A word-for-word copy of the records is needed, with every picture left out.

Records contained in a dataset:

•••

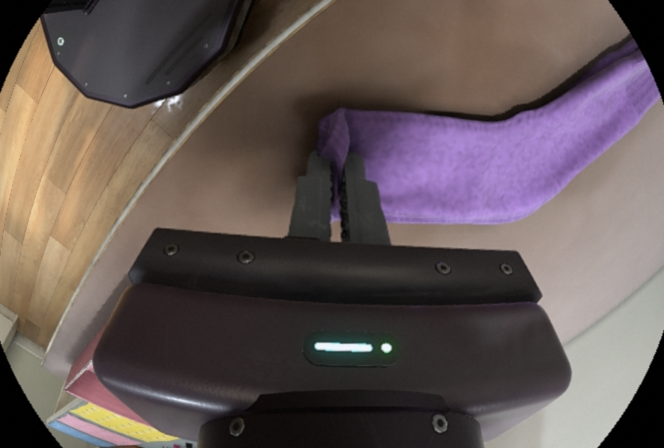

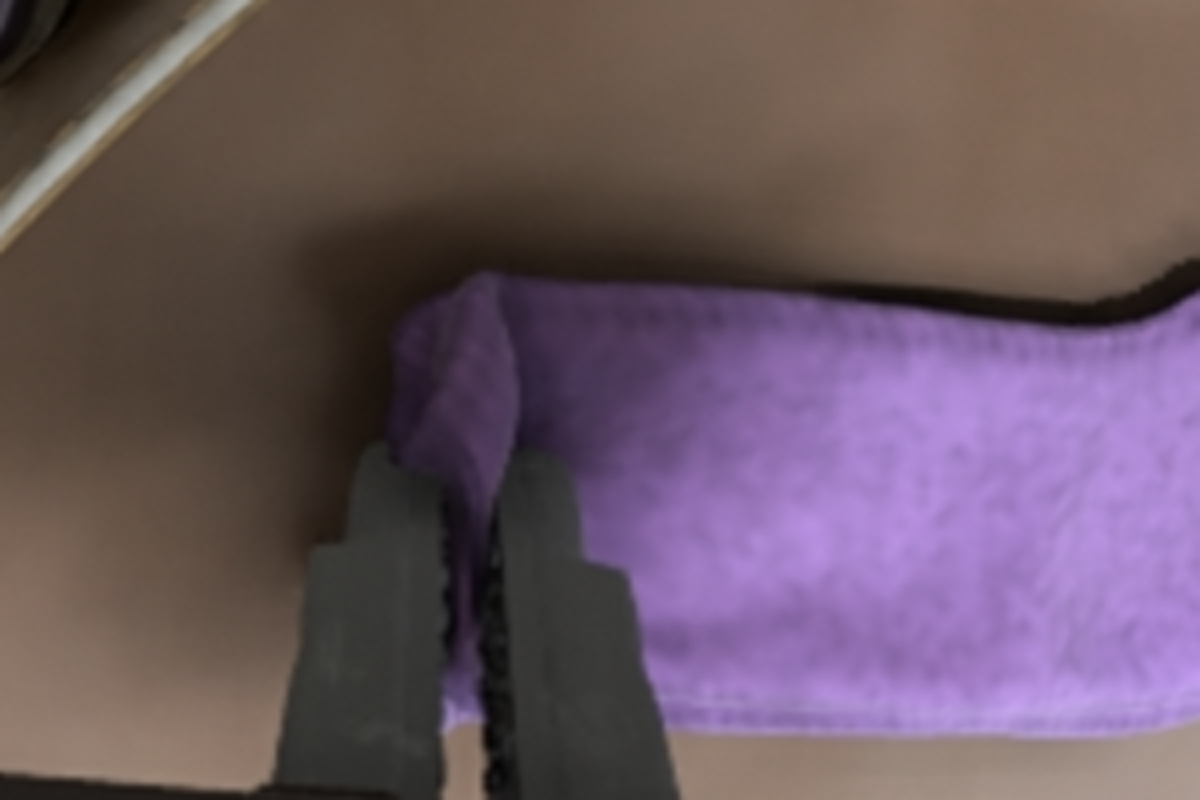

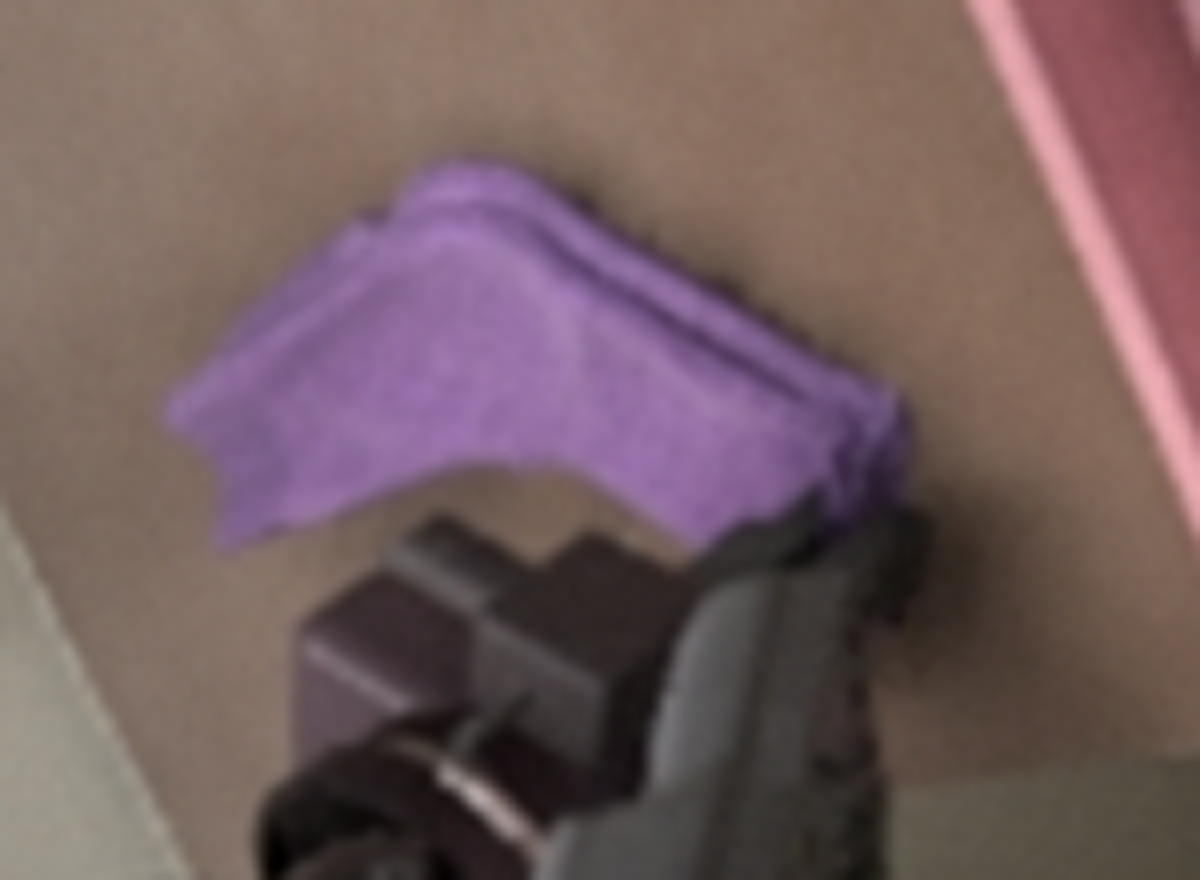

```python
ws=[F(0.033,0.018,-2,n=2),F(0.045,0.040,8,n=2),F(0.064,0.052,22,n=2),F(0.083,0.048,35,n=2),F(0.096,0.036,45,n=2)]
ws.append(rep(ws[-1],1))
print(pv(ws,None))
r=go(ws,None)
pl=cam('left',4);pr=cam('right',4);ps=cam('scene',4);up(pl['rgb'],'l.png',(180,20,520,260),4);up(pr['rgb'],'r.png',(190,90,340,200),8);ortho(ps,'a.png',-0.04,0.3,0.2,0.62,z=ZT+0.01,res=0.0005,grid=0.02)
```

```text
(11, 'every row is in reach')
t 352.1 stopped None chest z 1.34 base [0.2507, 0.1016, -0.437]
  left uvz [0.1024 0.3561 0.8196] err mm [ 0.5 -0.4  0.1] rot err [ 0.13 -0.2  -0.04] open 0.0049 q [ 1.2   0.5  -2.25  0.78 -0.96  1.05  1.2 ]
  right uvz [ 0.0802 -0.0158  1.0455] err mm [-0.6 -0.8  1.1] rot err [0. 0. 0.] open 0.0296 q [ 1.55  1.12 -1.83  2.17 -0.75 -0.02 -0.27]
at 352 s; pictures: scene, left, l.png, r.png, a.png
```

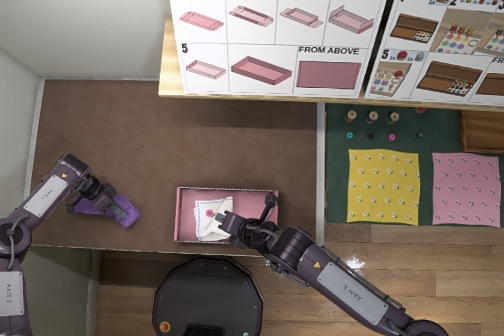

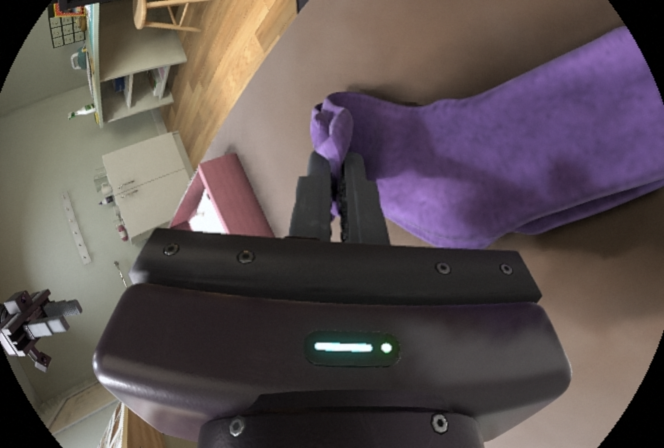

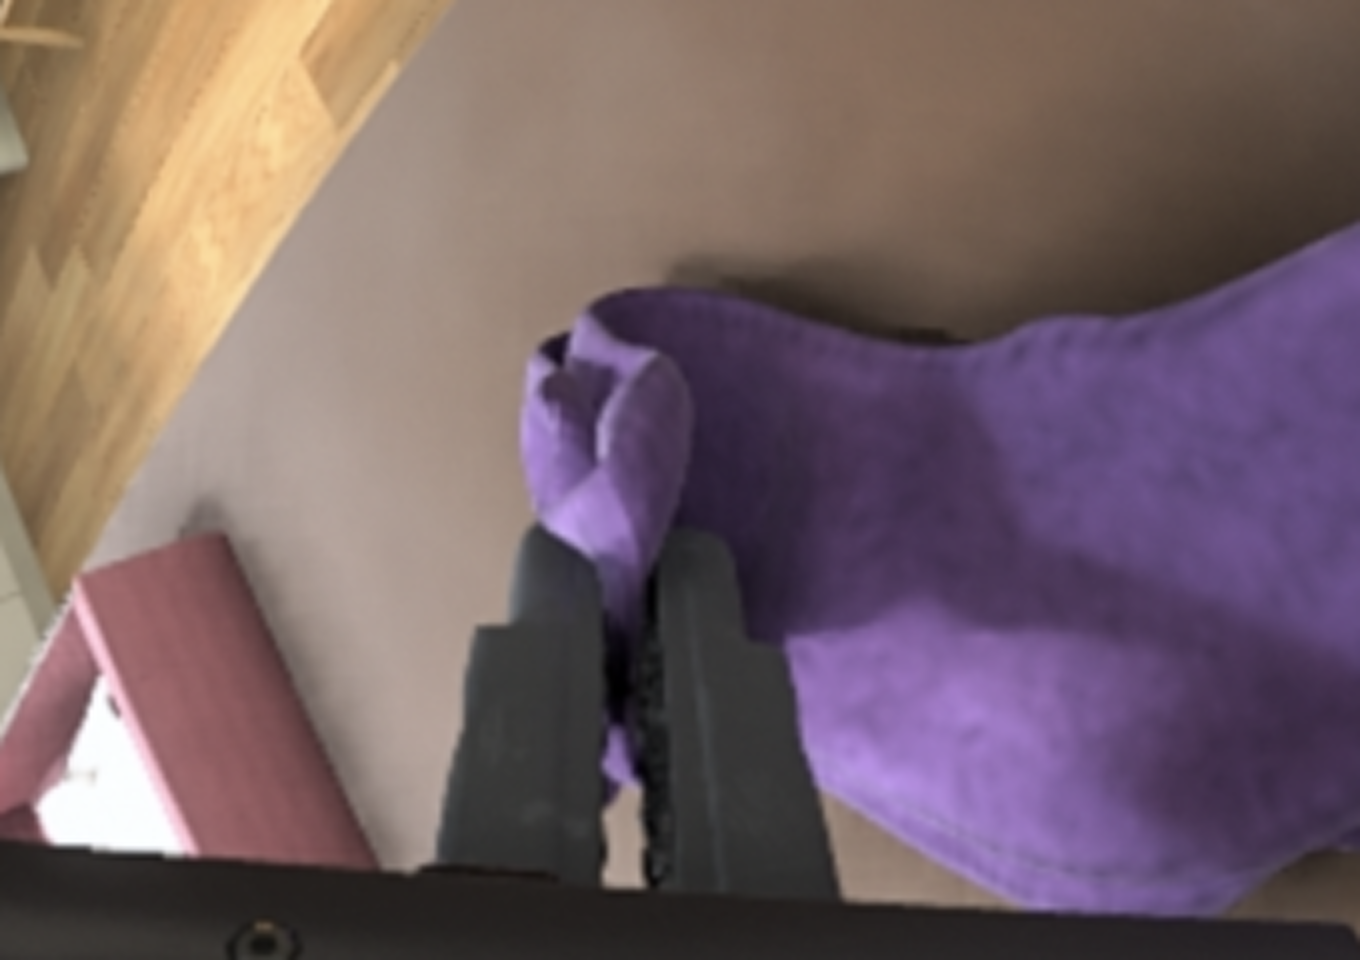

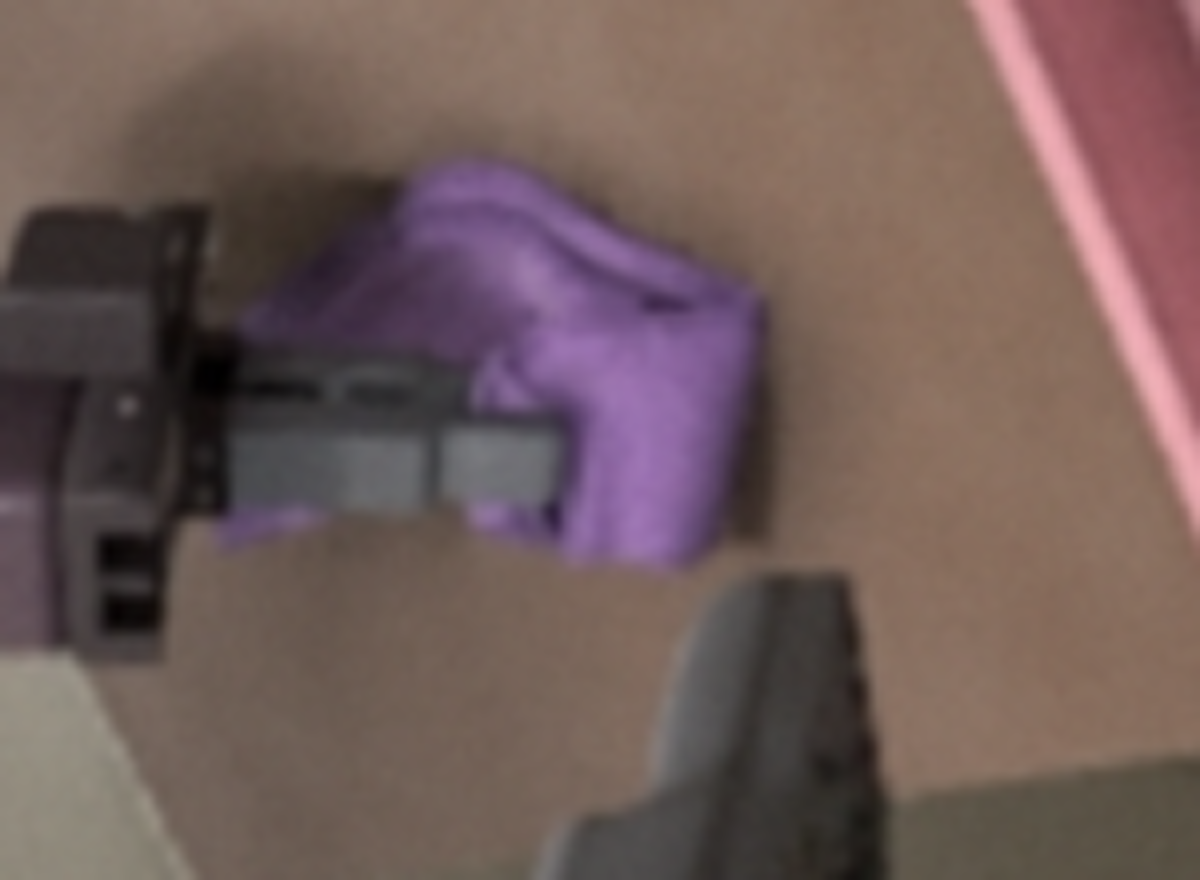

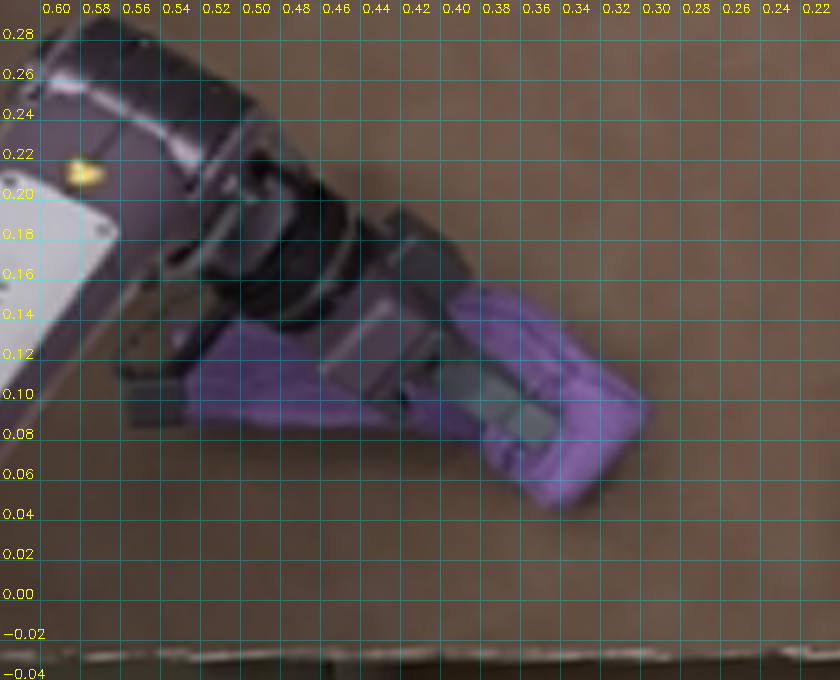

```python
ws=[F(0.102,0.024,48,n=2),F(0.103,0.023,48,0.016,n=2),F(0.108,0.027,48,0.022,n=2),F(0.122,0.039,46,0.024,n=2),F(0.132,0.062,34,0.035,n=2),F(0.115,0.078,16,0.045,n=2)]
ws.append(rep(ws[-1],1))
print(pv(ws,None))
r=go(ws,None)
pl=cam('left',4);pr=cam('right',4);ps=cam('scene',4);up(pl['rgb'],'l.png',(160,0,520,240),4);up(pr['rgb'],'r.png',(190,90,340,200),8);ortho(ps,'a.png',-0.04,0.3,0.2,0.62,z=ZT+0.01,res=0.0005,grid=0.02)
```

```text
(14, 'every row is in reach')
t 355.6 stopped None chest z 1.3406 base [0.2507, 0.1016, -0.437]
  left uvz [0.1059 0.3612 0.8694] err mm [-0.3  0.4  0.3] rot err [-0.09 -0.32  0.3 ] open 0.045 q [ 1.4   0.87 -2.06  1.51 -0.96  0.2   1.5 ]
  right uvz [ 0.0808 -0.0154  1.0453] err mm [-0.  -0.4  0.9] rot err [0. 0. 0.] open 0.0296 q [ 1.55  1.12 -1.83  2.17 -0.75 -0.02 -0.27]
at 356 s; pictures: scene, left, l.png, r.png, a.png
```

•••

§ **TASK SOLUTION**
```python
ws=[F(0.033,0.018,-2,n=2),F(0.045,0.040,8,n=2),F(0.064,0.052,22,n=2),F(0.083,0.048,35,n=2),F(0.096,0.036,45,n=2)]
ws.append(rep(ws[-1],1))
print(pv(ws,None))
r=go(ws,None)
pl=cam('left',4);pr=cam('right',4);ps=cam('scene',4);up(pl['rgb'],'l.png',(180,20,520,260),4);up(pr['rgb'],'r.png',(190,90,340,200),8);ortho(ps,'a.png',-0.04,0.3,0.2,0.62,z=ZT+0.01,res=0.0005,grid=0.02)
```

```text
(11, 'every row is in reach')
t 352.1 stopped None chest z 1.34 base [0.2507, 0.1016, -0.437]
  left uvz [0.1024 0.3561 0.8196] err mm [ 0.5 -0.4  0.1] rot err [ 0.13 -0.2  -0.04] open 0.0049 q [ 1.2   0.5  -2.25  0.78 -0.96  1.05  1.2 ]
  right uvz [ 0.0802 -0.0158  1.0455] err mm [-0.6 -0.8  1.1] rot err [0. 0. 0.] open 0.0296 q [ 1.55  1.12 -1.83  2.17 -0.75 -0.02 -0.27]
at 352 s; pictures: scene, left, l.png, r.png, a.png
```






```python
ws=[F(0.102,0.024,48,n=2),F(0.103,0.023,48,0.016,n=2),F(0.108,0.027,48,0.022,n=2),F(0.122,0.039,46,0.024,n=2),F(0.132,0.062,34,0.035,n=2),F(0.115,0.078,16,0.045,n=2)]
ws.append(rep(ws[-1],1))
print(pv(ws,None))
r=go(ws,None)
pl=cam('left',4);pr=cam('right',4);ps=cam('scene',4);up(pl['rgb'],'l.png',(160,0,520,240),4);up(pr['rgb'],'r.png',(190,90,340,200),8);ortho(ps,'a.png',-0.04,0.3,0.2,0.62,z=ZT+0.01,res=0.0005,grid=0.02)
```

```text
(14, 'every row is in reach')
t 355.6 stopped None chest z 1.3406 base [0.2507, 0.1016, -0.437]
  left uvz [0.1059 0.3612 0.8694] err mm [-0.3  0.4  0.3] rot err [-0.09 -0.32  0.3 ] open 0.045 q [ 1.4   0.87 -2.06  1.51 -0.96  0.2   1.5 ]
  right uvz [ 0.0808 -0.0154  1.0453] err mm [-0.  -0.4  0.9] rot err [0. 0. 0.] open 0.0296 q [ 1.55  1.12 -1.83  2.17 -0.75 -0.02 -0.27]
at 356 s; pictures: scene, left, l.png, r.png, a.png
```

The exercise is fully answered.